On waking the next morning we had dough boys for breakfast, soooo nice, then a morning fish, which rapidly turned into a swim and I even got my surfboard out and caught a couple of very small waves but it was fun still, got me keen for Exmouth. We then emptied Darryl & Sarah's 4WD and drove to Willie Creek Pearl Farm. During the drive we were stopped by a traveller who had attempted to get back to Broome only to be turned back by the emergency services as the road was blocked by the bushfire. We carried on and went just past the Willie Creek turn off, over a little rise to see what we could see, about 2km distant the road was obscured by smoke and as we watched we saw the fire cross the road a little further along. My next few minutes were spent reassuring Lachlan that the fire wouldn't get to our camp site because it had recently been burnt off. After taking some photos and getting some awesome light from the smoke over the sun we turned back and went to the Pearl Farm. Immediately on arrival we were greeted by the manager/owner who informed us the road to Broome was blocked indefinitely but we welcome to stay and enjoy the cafe and grounds as long a we liked.

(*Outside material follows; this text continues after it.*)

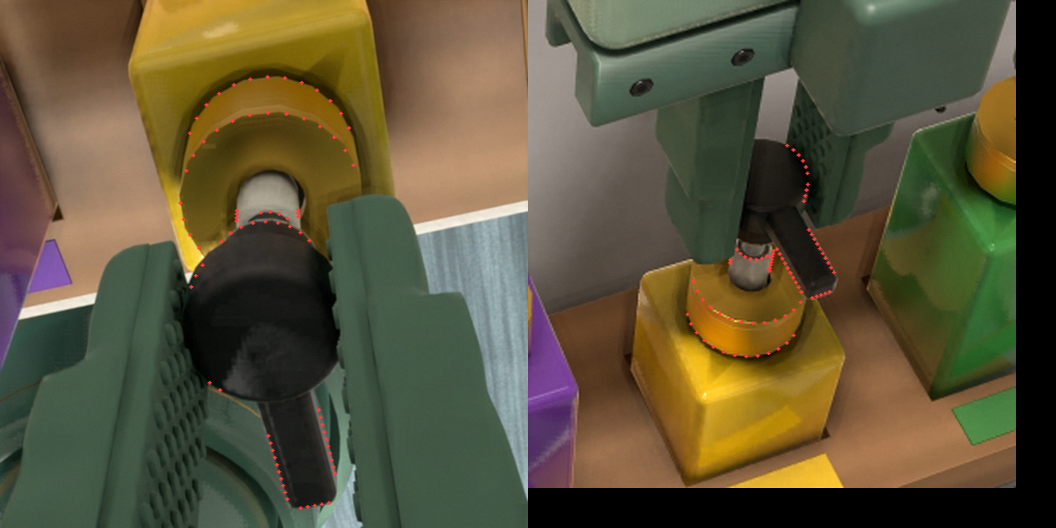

Willie Creek Pearl Farm is a family operated farm running purely as a tourist operation on a demonstration basis, we really needed to book a tour to get a full appreciation of how the Pearls are cultivated but we did have a good and reasonably informative time there and the service and care was second to none of any place I've ever been. There are only 18 Pearl Farms in Australia and interestingly all the Pearls are cultivated (a minimum of 2 years per gem, usually longer) then harvested and then sent to Hong Kong. Once there they are polished, shaped or whatever and then sent back to Australia to be sold. Pearls are made by getting an oyster, a special type not just any old rock oyster, and very gently prising it open a crack and holding it in the open position with little wedges. A nucleus from another oyster is then inserted, the oyster closed and put back in the water, this all has to happen very quickly and carefully and the success rate is actually very low. Good cultivators are very highly sought after apparently. After this it is just a matter of hot and heavy work in the sun, raising the oysters and cleaning their external surface from algae and stuff every so often until finally it is ready to harvest.
While we were at Willie Creek there was also a small tour group who couldn't leave because of the fire, so the management gave them another boat cruise, Belinda, ever the opportunist, managed to scam us all a free ride on the boat which was nothing formal but a lot of fun, the operators threw in the throw net and pulled out a couple gar fish which Lachlan rescued and threw back and generally just cruised. Once back on land we went to the cafe for a coffee, milkshakes and icecreams for the kids, again the management were very accommodating and put the coffees on for free because people were still trapped by the fire, Belinda and Darryl had three cups each and were jumping for the rest of the day. Eventually the tour group were taken out by helicopter, we went back to Quandong and the other travellers were escorted through to the HWY by the police that night. Emergency services are very wary over here about letting people drive through fires after six truck drivers were killed in a fire a few years back, the road had been blocked and police let them through and they never came out the other side.